Kegiatan Gotong Royong tersebut dipusatkan di Balai Pengajian Darul Falah Al Aziziyah, yang merupakan salah satu lembaga pendidikan keagamaan yang mengalami kerusakan cukup parah akibat terjangan banjir.
Balai pengajian yang dipimpin oleh Abi Maddy tersebut berlokasi di Gampong Puuk, Kecamatan Kembang Tanjong, Kabupaten Pidie.
Sejumlah relawan bahu-membahu membersihkan lumpur, puing-puing, serta membantu pemulihan fasilitas balai pengajian dan rumah warga sekitar.

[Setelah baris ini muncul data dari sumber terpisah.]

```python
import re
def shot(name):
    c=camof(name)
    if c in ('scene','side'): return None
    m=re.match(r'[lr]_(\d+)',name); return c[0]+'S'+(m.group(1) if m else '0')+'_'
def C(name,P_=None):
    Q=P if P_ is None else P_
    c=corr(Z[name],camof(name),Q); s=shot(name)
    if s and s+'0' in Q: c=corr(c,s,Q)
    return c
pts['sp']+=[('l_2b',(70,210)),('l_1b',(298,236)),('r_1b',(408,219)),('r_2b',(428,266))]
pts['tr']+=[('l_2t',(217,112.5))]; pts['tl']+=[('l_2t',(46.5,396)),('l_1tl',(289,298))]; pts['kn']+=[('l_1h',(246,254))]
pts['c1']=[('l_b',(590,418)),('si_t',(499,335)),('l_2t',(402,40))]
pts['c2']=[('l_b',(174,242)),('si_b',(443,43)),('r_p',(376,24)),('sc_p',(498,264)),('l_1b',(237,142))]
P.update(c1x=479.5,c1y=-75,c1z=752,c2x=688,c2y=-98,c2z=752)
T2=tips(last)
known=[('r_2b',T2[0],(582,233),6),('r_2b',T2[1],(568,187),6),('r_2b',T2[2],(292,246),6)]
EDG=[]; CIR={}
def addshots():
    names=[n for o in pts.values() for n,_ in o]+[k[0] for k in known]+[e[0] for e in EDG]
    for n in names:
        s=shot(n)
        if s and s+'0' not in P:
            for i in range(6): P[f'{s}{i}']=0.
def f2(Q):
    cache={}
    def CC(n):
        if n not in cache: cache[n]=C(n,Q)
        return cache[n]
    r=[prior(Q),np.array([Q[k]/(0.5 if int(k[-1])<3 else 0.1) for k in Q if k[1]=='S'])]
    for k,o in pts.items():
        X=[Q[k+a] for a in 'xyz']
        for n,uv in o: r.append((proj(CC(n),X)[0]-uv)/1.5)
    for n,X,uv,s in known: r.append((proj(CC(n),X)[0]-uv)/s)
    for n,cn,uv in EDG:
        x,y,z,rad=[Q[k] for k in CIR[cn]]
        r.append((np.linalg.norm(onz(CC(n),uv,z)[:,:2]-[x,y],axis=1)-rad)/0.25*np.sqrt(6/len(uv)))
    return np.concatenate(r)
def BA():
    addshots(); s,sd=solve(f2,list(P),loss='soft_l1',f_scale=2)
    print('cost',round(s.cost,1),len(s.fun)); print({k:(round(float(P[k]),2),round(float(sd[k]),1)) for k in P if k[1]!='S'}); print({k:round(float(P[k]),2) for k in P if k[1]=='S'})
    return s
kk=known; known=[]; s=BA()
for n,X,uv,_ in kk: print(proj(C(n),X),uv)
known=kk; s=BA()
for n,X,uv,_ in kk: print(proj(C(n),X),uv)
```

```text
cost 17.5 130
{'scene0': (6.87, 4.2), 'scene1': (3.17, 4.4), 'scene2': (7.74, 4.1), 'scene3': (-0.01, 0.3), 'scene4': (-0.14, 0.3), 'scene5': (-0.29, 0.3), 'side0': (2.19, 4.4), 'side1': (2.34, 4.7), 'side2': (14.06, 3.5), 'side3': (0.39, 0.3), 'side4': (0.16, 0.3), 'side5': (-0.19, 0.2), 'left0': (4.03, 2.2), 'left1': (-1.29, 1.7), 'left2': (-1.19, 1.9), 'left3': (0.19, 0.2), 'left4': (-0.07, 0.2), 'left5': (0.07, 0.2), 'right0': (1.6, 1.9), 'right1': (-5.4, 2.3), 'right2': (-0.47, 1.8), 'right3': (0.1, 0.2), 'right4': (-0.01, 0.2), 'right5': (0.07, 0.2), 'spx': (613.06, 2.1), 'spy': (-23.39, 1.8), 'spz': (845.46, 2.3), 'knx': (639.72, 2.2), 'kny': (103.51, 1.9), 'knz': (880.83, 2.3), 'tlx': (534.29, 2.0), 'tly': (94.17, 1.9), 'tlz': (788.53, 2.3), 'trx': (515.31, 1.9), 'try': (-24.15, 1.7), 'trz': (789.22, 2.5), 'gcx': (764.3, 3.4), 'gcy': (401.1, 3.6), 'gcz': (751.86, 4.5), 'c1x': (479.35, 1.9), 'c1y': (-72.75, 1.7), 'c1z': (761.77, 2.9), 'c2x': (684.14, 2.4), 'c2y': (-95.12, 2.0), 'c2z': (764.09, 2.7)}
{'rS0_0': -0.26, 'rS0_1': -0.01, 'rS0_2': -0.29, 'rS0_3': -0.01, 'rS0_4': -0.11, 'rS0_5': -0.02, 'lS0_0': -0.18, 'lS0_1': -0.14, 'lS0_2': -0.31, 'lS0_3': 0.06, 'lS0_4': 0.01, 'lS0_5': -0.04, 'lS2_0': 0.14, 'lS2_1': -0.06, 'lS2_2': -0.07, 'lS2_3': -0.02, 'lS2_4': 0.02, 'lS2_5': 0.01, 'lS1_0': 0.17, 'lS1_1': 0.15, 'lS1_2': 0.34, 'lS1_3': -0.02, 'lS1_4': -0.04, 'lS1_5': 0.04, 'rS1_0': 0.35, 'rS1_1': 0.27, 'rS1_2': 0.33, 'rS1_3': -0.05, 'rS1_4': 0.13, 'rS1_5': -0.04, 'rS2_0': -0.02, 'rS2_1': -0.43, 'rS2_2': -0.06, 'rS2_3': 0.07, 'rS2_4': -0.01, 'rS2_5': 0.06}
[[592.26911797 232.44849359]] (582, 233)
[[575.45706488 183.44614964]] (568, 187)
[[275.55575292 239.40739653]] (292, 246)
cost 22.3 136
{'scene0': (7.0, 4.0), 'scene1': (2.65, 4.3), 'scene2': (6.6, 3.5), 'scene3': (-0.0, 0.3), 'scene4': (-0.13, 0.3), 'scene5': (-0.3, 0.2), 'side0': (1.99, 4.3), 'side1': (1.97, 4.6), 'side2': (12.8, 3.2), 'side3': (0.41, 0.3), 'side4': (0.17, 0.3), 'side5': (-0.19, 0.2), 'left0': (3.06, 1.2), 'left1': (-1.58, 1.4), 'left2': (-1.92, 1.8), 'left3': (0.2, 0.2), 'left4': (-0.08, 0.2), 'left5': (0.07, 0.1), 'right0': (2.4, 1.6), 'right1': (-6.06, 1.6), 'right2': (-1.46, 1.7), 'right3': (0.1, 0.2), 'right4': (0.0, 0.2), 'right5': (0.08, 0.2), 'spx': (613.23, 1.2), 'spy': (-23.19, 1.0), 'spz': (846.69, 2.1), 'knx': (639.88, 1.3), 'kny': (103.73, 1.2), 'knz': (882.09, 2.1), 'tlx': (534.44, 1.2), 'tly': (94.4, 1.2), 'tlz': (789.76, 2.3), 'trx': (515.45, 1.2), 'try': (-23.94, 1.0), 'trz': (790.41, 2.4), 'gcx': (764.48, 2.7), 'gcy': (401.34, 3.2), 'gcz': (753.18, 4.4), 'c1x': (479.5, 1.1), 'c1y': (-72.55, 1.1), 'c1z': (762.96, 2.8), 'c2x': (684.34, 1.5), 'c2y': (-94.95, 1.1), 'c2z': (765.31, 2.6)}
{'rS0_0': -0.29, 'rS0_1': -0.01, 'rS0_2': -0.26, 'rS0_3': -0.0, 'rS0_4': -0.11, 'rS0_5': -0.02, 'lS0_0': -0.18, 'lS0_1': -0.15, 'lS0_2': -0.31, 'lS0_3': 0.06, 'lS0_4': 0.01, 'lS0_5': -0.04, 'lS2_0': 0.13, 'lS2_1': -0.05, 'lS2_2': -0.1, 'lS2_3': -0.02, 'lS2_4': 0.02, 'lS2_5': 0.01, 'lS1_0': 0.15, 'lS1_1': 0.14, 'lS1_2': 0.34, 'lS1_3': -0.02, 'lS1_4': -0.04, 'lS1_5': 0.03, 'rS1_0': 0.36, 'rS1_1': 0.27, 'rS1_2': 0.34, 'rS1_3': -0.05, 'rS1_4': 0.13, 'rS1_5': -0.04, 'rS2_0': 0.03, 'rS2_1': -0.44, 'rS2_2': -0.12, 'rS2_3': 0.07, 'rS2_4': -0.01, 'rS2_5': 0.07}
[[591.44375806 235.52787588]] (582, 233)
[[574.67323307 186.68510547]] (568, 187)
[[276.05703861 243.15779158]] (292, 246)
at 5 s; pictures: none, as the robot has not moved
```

Ketua Pimpinan Daerah Konsolidasi (PDK) KOSGORO 1957 Aceh, H. Jamaluddin, ST, MM, yang didampingi Wakil Ketua PDK KOSGORO 1957 Aceh, Dr. Safwan, menyampaikan bahwa kegiatan bakti sosial ini merupakan bentuk nyata semangat gotong royong dan kepedulian sosial KOSGORO terhadap masyarakat yang tertimpa musibah.
“Kami hadir bukan hanya membawa bantuan, tetapi juga semangat kebersamaan. KOSGORO ingin memastikan bahwa saudara-saudara kita yang terdampak banjir bandang tidak merasa sendiri, terutama mereka yang paling rentan dan membutuhkan uluran tangan,” ujar H. Jamaluddin.
Kehadiran para relawan mendapat sambutan hangat dari masyarakat Gampong Puuk. Warga mengaku sangat terbantu dengan adanya kegiatan ini, terutama bagi kalangan lanjut usia dan para janda yang kesulitan membersihkan rumah dan lingkungan pascabanjir.
“Kami sangat bersyukur dan berterima kasih atas bantuan dari KOSGORO. Tanpa bantuan ini, kami tidak sanggup membersihkan rumah sendiri,” ungkap salah seorang warga.
Sementara itu, Ketua PDK KOSGORO 1957 Pidie, Mirzan Fuadi, ST, menambahkan bahwa kegiatan ini diharapkan dapat menumbuhkan kembali semangat kebersamaan serta mempercepat proses pemulihan kondisi masyarakat pasca bencana banjir bandang.
“Melalui aksi kemanusiaan ini, KOSGORO Aceh dan KOSGORO Pidie menegaskan komitmennya untuk terus hadir di tengah masyarakat, menjunjung tinggi nilai gotong royong, serta memperkuat solidaritas sosial dalam menghadapi berbagai tantangan dan musibah.” Katanya.[Mul]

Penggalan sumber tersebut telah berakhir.